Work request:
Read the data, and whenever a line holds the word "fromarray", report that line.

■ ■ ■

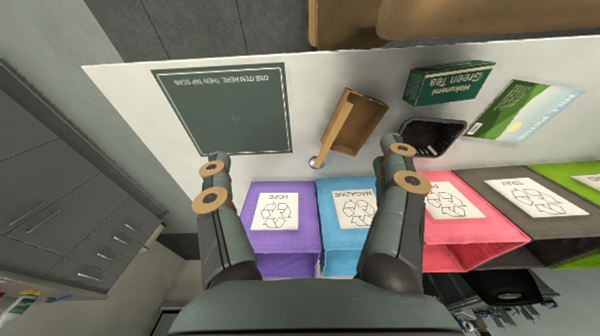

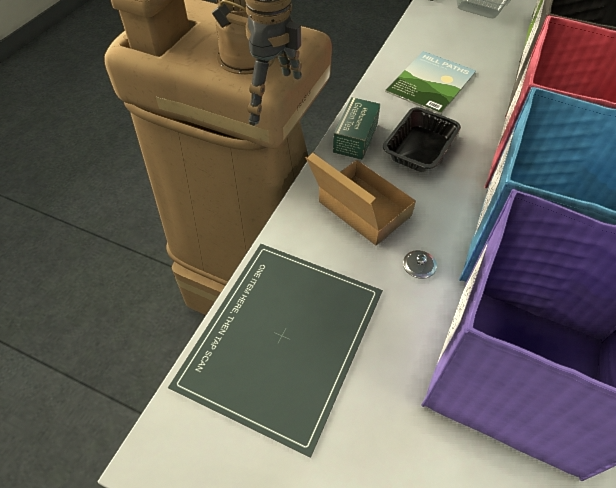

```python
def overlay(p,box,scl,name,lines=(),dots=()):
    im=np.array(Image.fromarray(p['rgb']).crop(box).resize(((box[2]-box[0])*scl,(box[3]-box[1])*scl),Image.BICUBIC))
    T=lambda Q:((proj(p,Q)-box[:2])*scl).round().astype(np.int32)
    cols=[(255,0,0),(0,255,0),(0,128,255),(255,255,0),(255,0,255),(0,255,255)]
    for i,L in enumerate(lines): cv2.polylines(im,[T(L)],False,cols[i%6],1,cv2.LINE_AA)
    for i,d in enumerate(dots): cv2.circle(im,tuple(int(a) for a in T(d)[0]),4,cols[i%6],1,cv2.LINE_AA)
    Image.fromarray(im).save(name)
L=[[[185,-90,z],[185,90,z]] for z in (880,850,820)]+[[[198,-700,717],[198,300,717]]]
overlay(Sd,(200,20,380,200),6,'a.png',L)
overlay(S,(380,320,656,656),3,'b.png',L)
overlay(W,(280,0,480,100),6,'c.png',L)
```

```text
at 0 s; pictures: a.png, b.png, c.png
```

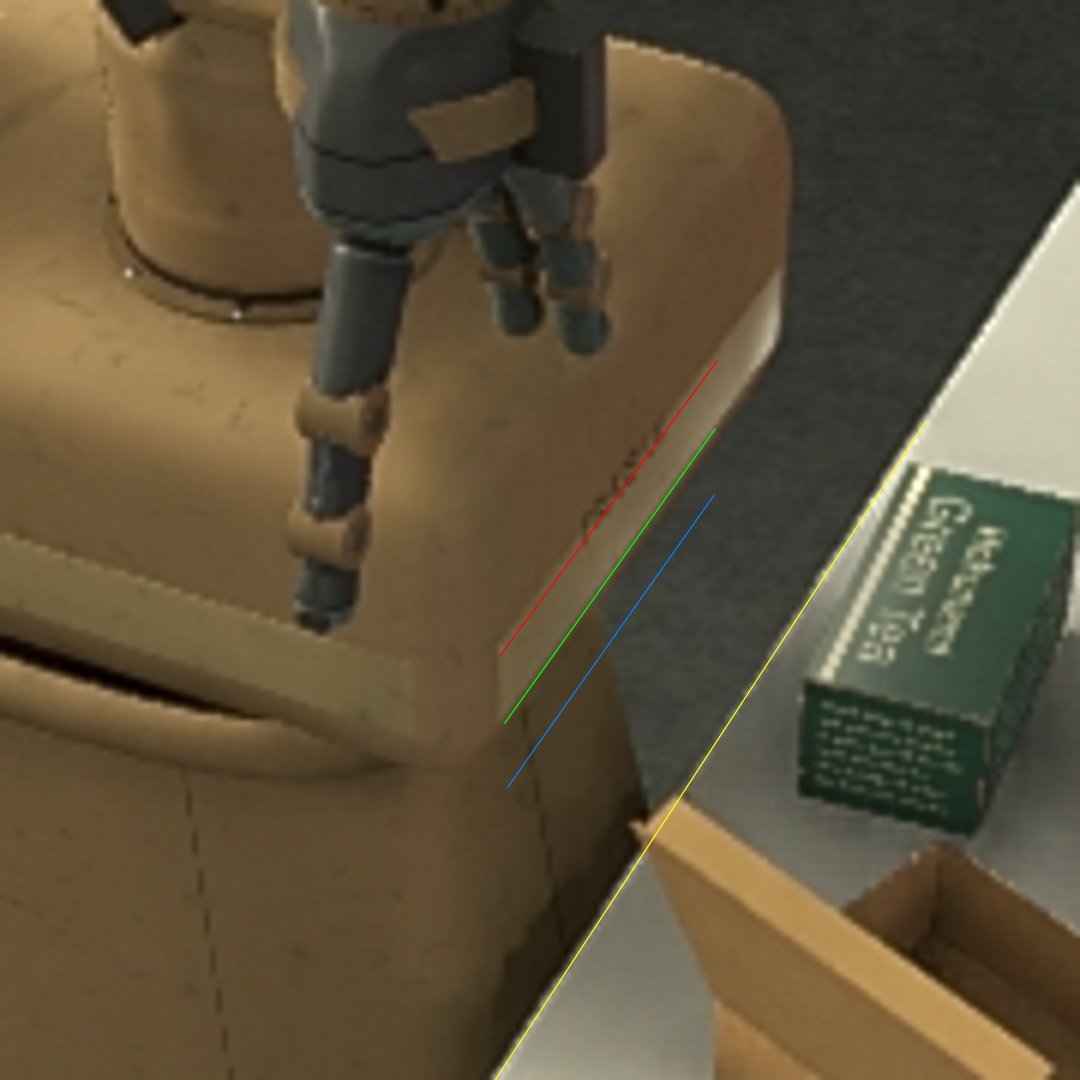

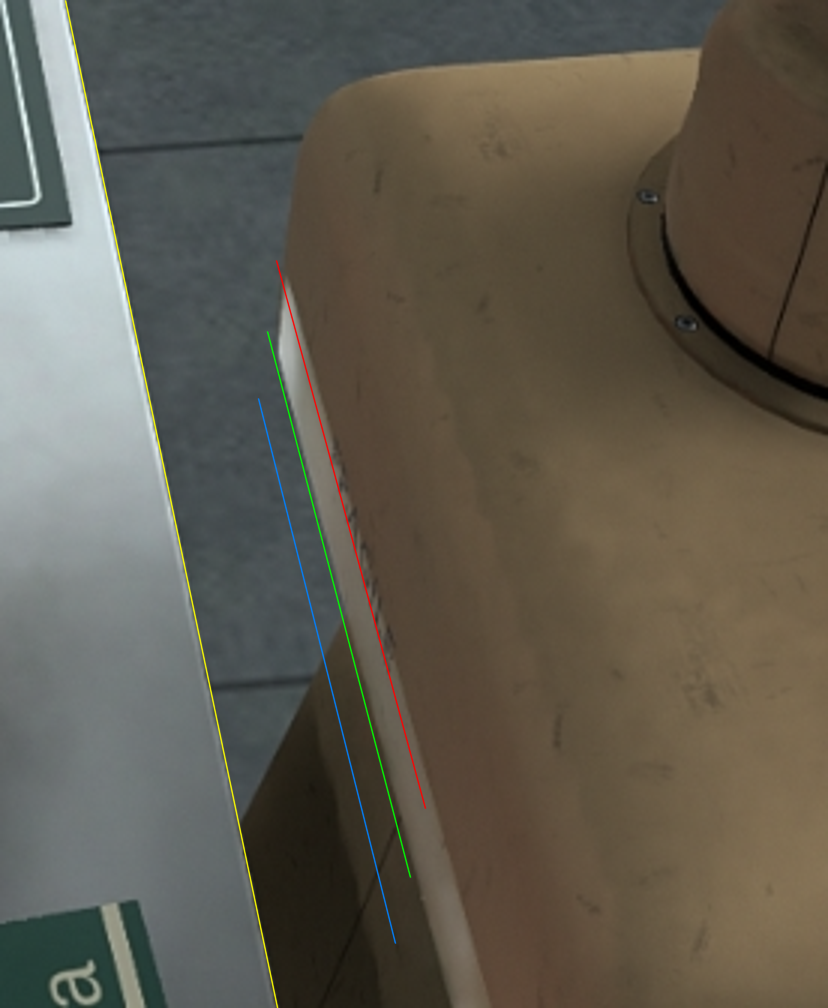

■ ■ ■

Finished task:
    im=np.array(Image.fromarray(p['rgb']).crop(box).resize(((box[2]-box[0])*scl,(box[3]-box[1])*scl),Image.BICUBIC))
    Image.fromarray(im).save(name)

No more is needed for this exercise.